Thanks Buffy. I think Foucault is partly correct in his analysis but in rejecting enlightenment and humanist values all he affirms is power. That's a problem for ethics (either moral or political) because - like Nietzsche - he is saying there aren't any. Or rather he is saying they are only historically local manifestations of power.

It sounds conservative to be talking about moral values (which both the new left and the new right have rejected as restrictive of individual agency) but it doesn't have to be. A progressive ethics can inform feminism and Marxism - in fact it has to. After all, they are philosophies concerned with social values - with what is right and wrong. Hardly surprising that in spite of their potential differences feminists and Christians can meet on an opposition to sexual objectification, for instance.

It is essential to challenge unjust power relations, but you can only do so intelligibly if you at the same time assert ethical principles. Otherwise you are just working with a very individualist concept of freedom and power that sits uneasily with the ethical demands a social justice movement rightly places on men.

It's a bit like multiculturalism. People as are now saying it has failed. It kind of has, but not because it is impossible for culturally diverse groups to co-exist harmoniously, but that is impossible for them to do do in a system of rampant capitalism and market competition.

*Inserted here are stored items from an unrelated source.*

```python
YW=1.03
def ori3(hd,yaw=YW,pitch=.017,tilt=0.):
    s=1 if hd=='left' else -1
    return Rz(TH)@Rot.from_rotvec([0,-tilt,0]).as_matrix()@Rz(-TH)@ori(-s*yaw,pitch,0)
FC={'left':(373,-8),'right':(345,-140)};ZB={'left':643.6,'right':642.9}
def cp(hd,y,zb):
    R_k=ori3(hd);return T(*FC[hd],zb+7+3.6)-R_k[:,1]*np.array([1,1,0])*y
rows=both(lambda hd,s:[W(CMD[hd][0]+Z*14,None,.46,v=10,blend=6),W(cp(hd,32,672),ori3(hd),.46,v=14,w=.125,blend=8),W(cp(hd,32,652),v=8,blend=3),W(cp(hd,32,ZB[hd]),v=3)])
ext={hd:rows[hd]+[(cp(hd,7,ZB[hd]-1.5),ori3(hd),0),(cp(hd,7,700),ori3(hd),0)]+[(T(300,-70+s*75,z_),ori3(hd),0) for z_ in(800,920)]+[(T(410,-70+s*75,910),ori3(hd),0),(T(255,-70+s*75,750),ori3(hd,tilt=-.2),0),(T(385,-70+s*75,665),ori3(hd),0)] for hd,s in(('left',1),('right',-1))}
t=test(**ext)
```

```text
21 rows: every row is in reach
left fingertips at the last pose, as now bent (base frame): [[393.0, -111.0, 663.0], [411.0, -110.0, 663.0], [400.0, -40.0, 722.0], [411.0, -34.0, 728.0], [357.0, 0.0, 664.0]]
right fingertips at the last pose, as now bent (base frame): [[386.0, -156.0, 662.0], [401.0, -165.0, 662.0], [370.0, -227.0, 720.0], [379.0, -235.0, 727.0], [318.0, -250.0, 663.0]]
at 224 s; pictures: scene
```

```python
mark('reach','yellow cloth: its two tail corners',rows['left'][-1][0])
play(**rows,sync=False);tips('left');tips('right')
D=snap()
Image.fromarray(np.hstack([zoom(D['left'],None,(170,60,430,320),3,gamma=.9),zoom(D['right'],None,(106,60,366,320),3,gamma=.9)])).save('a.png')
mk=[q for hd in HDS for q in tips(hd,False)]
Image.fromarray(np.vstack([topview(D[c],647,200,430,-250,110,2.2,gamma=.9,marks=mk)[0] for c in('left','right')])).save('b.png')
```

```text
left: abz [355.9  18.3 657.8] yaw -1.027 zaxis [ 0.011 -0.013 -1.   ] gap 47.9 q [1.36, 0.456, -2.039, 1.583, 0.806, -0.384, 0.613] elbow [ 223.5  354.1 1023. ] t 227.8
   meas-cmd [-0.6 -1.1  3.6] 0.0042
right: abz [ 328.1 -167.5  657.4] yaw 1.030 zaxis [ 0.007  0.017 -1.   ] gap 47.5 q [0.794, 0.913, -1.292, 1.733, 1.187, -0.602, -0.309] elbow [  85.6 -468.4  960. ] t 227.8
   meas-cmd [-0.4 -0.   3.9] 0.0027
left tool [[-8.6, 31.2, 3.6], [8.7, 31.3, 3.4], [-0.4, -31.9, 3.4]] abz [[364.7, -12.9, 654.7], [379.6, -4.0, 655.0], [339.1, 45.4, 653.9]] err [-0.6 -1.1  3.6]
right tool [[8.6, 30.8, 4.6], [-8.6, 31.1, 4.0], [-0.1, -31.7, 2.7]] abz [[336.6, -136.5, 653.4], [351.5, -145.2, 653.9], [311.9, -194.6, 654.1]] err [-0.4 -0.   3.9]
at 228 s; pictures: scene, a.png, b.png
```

And I think SOME feminism, despite the noble intentions of its proponents, gets very easily distorted to by that late capitalist concept of individualism.

You've made some really eloquent points I think. Sorry about the other day - I was totally OTT. Smile

LassWiTheDelicateAir · 23/07/2016 17:59

The fair comparison would be what you yourself thought about your son, in that situation. Wouldn't you have a blend of horror whilst trying to reconcile with your view of him?

I would not , and I appreciate it wasn't Buffy who said this, make the excuse for him that I "wouldn't believe he had deliberately, knowingly caused harm but that he had let all the mythology and misinformation around sex delude him into thinking he wasn't doing anything wrong"

No, I don't think I would reconcile it.

JohnJ80 · 23/07/2016 18:00

Oops...meant: " of freedom and power that sits uneasily with the ethical demands a social justice movement LIKE FEMINISM rightly places on men.